Currently, the British Library subscribes to three of Proquest’s Historical Newspapers: The New York Times (1851-2017), The Baltimore Afro-American (1893-1988) and the Communist Historical Newspaper Collection. All offer full-text facsimile copies, but they are not accessible remotely. The New York Times probably needs no further discussion. The Baltimore Afro-American was founded in 1892. Five years later, its printing presses were purchased at auction by John H. Murphy, Sr. Murphy had been born into slavery in Baltimore in 1840 and in 1868 married Martha Howard, the daughter of a well-to-do free black farmer. Although the Library's digital coverage of the Afro-American ends in 1988, this weekly publication is still in print and is the longest running African American family-owned newspaper in the United States. At its peak, regional editions were being printed in 13 major US cities; it has campaigned with the NAACP on a huge range of civil rights cases; and noteworthy contributors include writer Langston Hughes and artist Romare Bearden.

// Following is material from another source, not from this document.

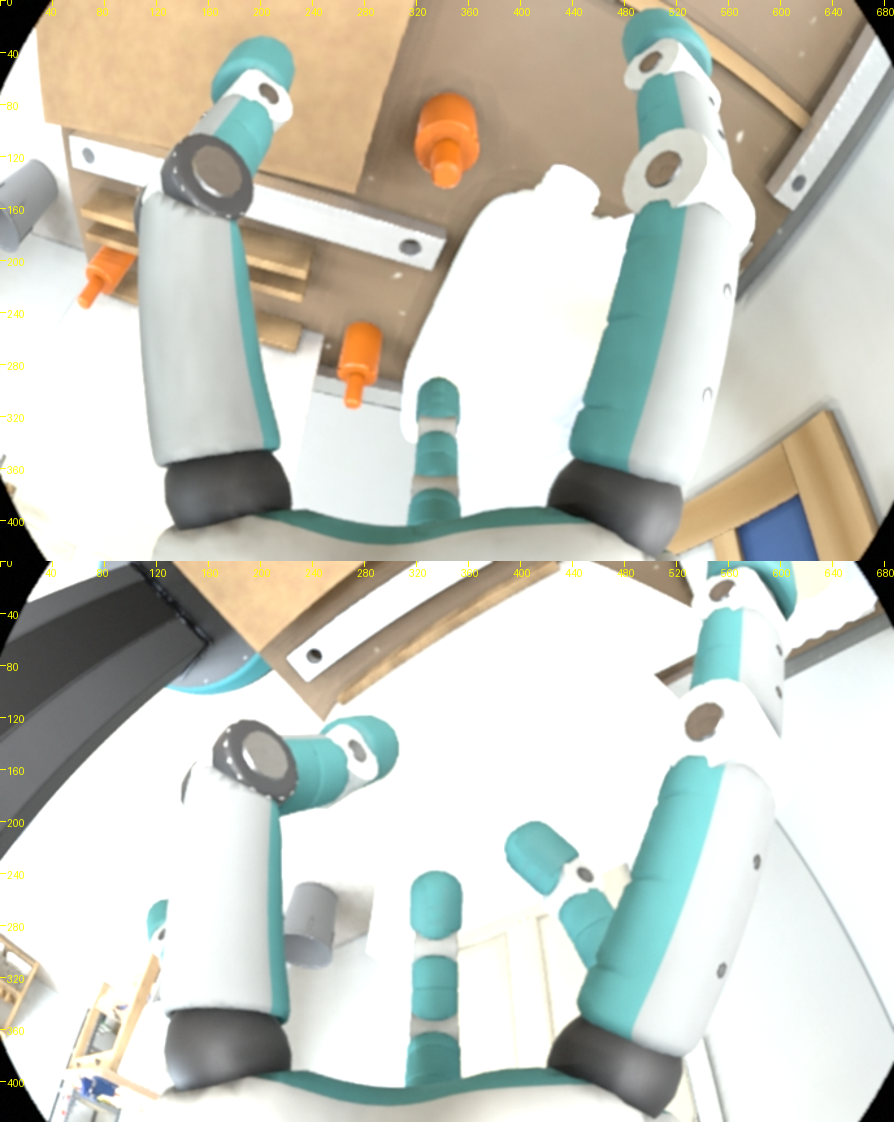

The Communist Historical Newspaper Collection offers the full-text editions of nine Communist newspapers published in the US, including The Daily Worker (1924-1958), Daily World (1968-1986), and the Ohio Socialist (1917-1919).

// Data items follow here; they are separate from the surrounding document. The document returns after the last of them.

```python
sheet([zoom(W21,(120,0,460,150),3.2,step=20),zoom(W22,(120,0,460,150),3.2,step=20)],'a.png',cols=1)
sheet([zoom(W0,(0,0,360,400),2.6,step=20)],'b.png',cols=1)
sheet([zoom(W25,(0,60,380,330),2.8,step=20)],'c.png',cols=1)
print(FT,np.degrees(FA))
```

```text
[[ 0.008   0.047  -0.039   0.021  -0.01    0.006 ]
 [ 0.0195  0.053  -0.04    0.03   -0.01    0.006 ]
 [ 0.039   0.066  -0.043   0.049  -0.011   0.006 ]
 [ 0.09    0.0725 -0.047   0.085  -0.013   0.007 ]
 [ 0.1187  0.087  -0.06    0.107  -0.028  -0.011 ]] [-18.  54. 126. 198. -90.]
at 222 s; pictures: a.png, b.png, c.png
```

Last but by no means least, we want to flag up the remotely accessible Newsbank Access World News. Despite its rather understated interface, it is an absolute goldmine if you are doing contemporary US research. It currently offers up-to-the minute full-text (non-facsimile) access to over 1300 US dailies, including Boston Herald (1991 – ); the New York Daily News (NY) (1995 – ); Los Angeles Times (1985 – ); Miami Herald (1982 – ); New York Post (1999 – ) and San Francisco Chronicle (1985 – ). It also offers access to more than 20 news magazines, including The New Yorker, The Nation and The Atlantic; the transcripts of more than 200 major TV news and radio programmes, including 60 Minutes (CBS; 2004 – ) ; CBS Evening News (2005 – ); CNN (2004 – ); Face the Nation (CBS; 2010 – ); Fox News’s various channels (2003 – ); Meet the Press (NBC; 2012 – ); MSNBC (2003 – ); NPR (1990 – ); and PBS NewsHour (2006 – ). On top of this it includes more than 300 web-only news sources and more than 80 newswires, including Associated Press (1997 – ); AP State Wires (from all states, 2010/2011 – ); CNN Wire (2009 – ); and UPI NewsTrack, (2005 – ). It is a truly unique and remarkable resource and we cannot recommend it enough.

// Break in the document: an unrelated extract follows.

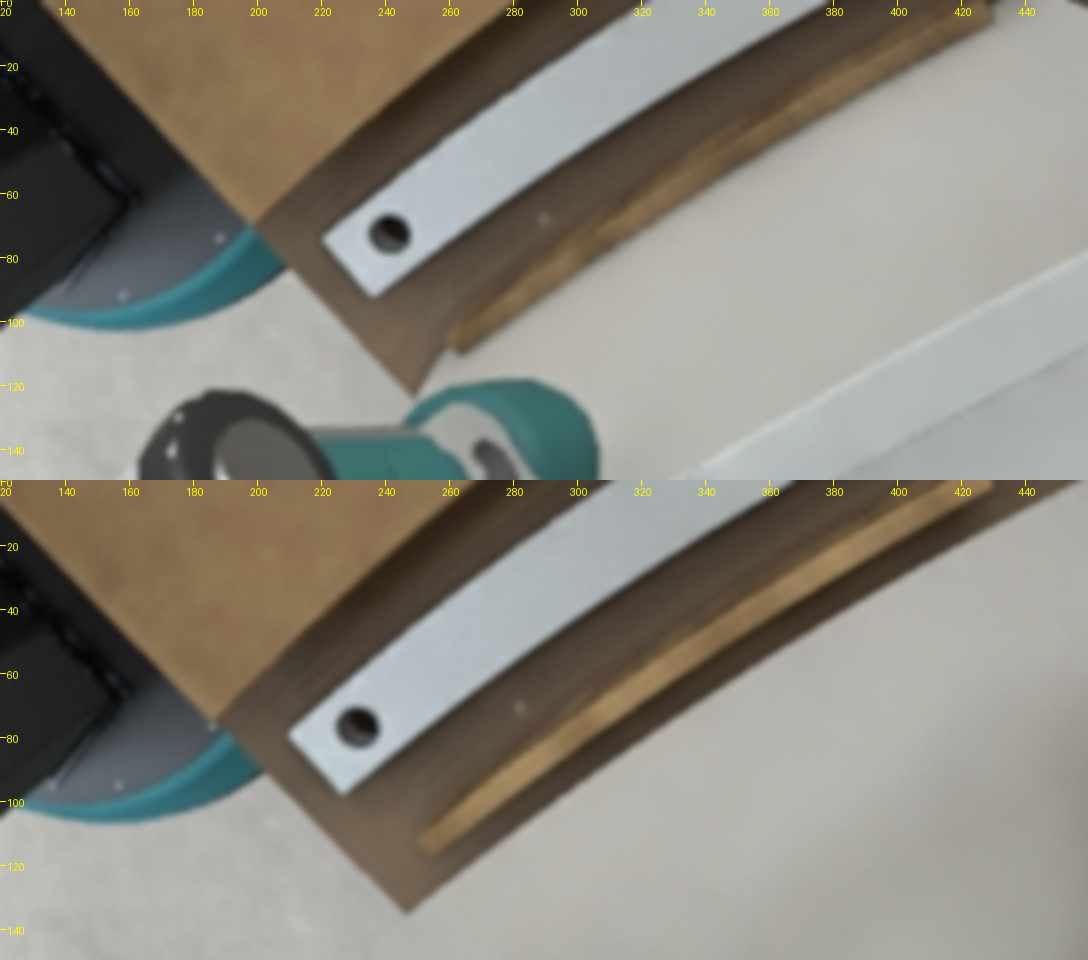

Next month we will be having a look at some of our broad-brush ‘bibliographic e-resources’. This type of database offers you lists of sources (books, journal articles etc) that you will then need to track down elsewhere. These e-resources are particularly useful at the beginning of a project when you are trying to get a sense of the research landscape, but are equally valuable at the end, when you need to make sure you have caught everything that has been published in the previous few months.